Короче, кошмар сплошной. Прямо волосы дыбом! Комендантская рота с ног сбилась, разыскивая сочинителя политически вредной частушки, но тот словно всю жизнь в подполье провел — даже писком себя не выдал. Для острастки схватили несколько журналистов из тех, кто под руку подвернулся, и отправили в багажный вагон — на исправление, впаяв каждому по пять суток. А что? Пусть посидят, подумают, обстановку оценят. А там можно будет и отпустить. Но только не всех сразу, а тихо и по одному. Чтобы вредного ажиотажа в народе не было.

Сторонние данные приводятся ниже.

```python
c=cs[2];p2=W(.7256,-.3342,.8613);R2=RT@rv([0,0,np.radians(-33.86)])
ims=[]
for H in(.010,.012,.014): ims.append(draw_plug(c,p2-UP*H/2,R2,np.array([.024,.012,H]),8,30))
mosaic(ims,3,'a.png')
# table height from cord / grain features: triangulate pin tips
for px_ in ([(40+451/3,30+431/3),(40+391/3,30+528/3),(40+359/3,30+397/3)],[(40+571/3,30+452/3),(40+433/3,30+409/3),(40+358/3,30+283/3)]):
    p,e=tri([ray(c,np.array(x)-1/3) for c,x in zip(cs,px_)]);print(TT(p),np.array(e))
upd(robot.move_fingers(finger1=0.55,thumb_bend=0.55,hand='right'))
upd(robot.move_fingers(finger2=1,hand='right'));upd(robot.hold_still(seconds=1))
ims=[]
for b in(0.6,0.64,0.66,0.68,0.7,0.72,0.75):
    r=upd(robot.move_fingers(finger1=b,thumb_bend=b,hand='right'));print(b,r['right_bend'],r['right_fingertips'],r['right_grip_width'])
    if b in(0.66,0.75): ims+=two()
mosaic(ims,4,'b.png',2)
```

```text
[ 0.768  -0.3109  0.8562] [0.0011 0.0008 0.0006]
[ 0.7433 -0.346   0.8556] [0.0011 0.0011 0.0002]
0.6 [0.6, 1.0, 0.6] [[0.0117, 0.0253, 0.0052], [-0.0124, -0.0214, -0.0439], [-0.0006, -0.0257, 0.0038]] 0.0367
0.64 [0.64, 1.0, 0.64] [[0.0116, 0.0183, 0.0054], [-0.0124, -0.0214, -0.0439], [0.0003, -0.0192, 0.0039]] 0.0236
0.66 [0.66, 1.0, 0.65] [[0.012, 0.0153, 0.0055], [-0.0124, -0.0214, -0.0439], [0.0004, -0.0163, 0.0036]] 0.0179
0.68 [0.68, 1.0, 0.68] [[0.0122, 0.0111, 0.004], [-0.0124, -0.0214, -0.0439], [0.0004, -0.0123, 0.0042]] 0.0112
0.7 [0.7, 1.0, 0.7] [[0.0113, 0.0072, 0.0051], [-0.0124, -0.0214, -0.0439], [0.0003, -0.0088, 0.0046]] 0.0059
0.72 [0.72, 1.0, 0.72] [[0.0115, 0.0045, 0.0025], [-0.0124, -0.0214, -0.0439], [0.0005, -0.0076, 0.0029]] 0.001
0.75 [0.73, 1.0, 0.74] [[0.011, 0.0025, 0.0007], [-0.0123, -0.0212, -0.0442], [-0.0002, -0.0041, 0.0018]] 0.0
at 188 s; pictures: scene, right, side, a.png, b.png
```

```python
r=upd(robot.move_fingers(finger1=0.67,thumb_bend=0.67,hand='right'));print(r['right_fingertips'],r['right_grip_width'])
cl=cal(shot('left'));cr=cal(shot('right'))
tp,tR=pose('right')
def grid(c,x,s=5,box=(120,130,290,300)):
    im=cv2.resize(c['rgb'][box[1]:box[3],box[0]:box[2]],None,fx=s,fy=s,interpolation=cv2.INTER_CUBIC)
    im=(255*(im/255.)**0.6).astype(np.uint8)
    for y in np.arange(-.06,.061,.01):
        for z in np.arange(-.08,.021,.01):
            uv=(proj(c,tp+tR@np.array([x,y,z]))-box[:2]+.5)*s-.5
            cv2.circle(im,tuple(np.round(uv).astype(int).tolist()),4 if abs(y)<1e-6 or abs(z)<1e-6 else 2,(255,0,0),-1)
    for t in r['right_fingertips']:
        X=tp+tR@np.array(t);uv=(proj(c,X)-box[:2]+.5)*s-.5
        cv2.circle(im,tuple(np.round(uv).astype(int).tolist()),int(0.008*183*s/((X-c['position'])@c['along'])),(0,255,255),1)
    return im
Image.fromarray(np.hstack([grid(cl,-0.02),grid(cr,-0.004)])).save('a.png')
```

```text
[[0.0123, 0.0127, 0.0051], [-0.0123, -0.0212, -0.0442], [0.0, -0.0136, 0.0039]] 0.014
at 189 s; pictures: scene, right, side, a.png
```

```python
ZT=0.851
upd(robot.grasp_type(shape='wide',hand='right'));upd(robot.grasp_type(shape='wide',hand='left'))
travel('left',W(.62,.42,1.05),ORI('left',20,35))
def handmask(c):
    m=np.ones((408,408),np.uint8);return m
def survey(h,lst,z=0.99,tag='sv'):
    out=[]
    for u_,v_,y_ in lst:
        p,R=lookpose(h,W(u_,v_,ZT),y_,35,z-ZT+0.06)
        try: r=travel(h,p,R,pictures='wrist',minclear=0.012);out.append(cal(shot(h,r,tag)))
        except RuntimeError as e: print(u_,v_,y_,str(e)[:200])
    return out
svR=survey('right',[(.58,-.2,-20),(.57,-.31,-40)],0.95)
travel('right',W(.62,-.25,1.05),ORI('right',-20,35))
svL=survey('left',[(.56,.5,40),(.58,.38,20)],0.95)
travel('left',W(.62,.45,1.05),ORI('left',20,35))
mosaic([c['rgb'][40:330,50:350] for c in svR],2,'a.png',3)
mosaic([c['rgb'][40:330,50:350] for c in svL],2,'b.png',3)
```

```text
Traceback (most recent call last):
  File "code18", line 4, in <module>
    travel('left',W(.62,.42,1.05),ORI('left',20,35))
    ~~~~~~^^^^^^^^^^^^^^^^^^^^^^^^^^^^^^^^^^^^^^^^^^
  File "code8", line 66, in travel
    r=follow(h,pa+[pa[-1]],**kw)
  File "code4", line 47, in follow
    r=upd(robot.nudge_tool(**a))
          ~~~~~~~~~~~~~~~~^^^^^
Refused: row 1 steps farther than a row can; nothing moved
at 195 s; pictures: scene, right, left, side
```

Журналистов засадили под арест, однако обстановка в поезде оставалась напряженной. Утром следующего дня Прохоров лично задержал в одном из купе мальчика Гогу, сорока пяти лет, торговавшего из-под полы крадеными сухарями. А в соседнем вагоне Илья Степанович обнаружил подпольную типографию по изготовлению фальшивых талонов на спецпитание категории «А» (лидеры партий и приравненные к ним лица). Впрочем, журналистское расследование, затеянное непримиримым Вертопраховым, ни к чему не привело. В вагоне клялись, что спецпитания и в лучшие времена не видели, а кто здесь талоны по ночам печатает — одному Богу известно.